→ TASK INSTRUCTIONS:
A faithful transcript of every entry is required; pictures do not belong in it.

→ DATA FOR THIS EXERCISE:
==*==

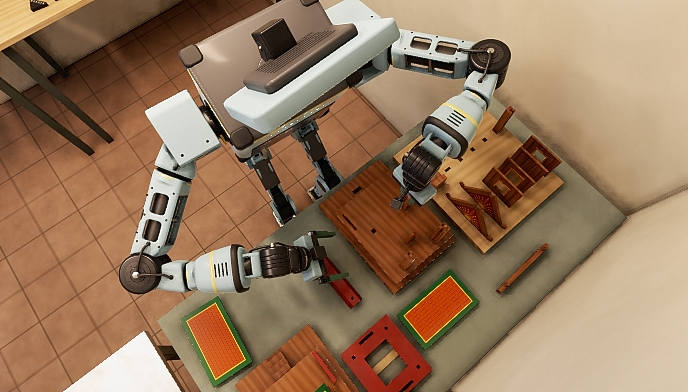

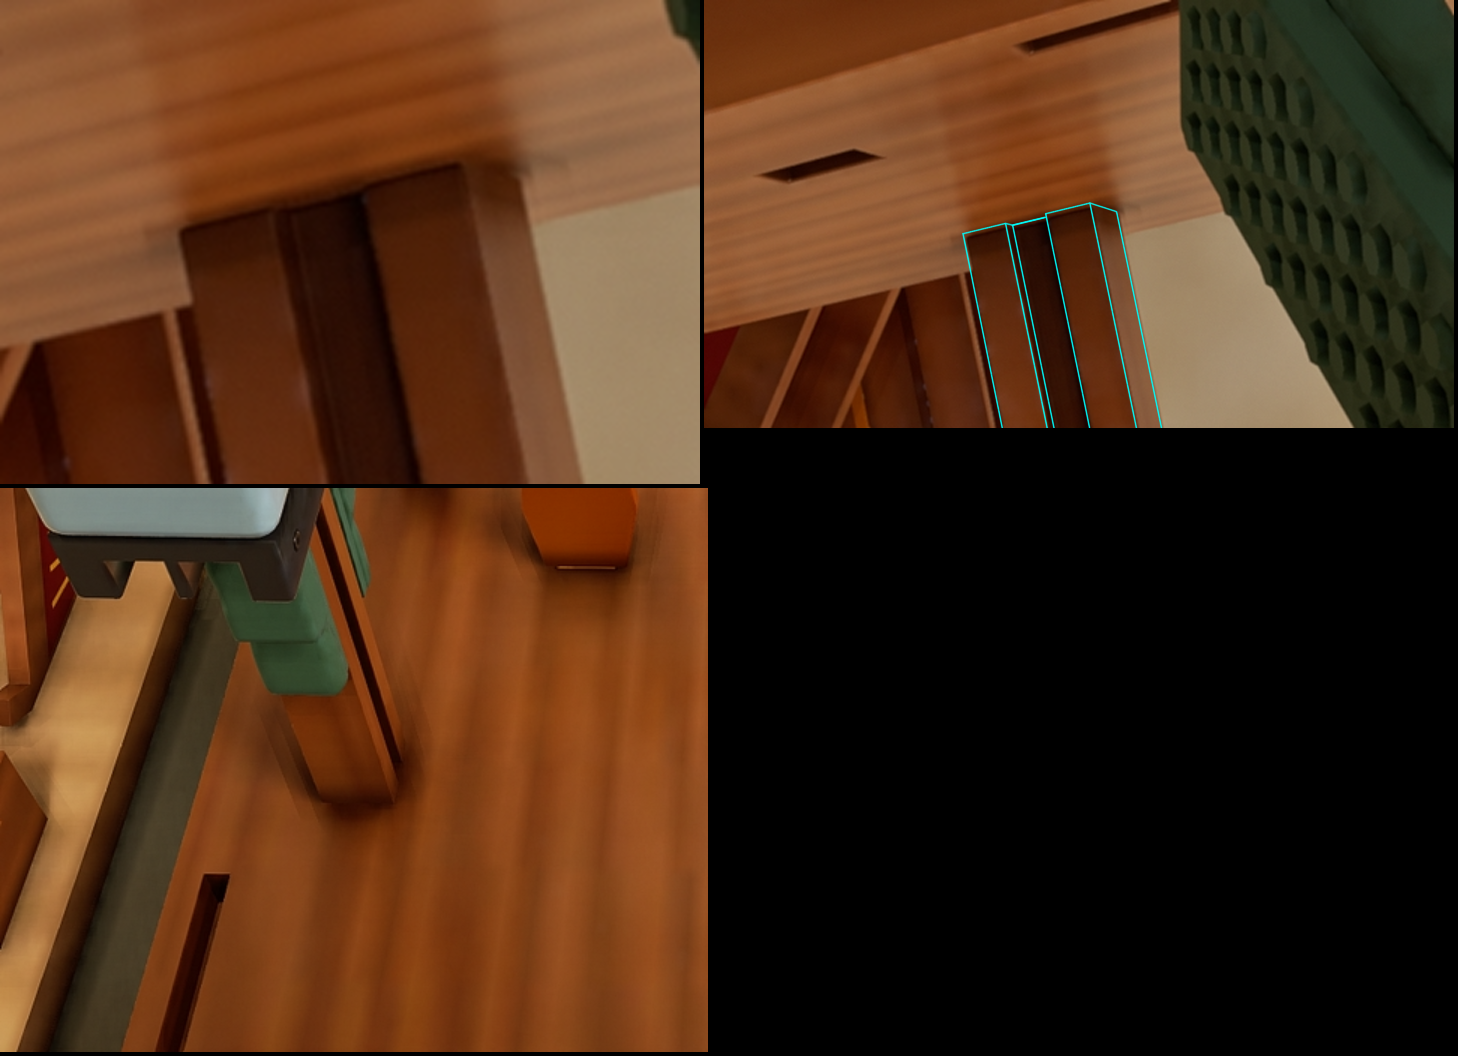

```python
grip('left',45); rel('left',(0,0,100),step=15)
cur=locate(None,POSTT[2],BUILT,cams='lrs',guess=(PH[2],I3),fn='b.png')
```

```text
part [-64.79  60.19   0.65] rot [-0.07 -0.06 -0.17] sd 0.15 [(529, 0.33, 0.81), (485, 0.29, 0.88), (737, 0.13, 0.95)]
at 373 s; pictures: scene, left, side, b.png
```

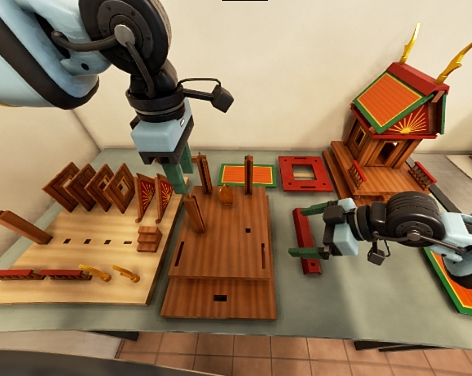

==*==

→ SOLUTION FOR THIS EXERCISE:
```python
grip('left',45); rel('left',(0,0,100),step=15)
cur=locate(None,POSTT[2],BUILT,cams='lrs',guess=(PH[2],I3),fn='b.png')
```

```text
part [-64.79  60.19   0.65] rot [-0.07 -0.06 -0.17] sd 0.15 [(529, 0.33, 0.81), (485, 0.29, 0.88), (737, 0.13, 0.95)]
at 373 s; pictures: scene, left, side, b.png
```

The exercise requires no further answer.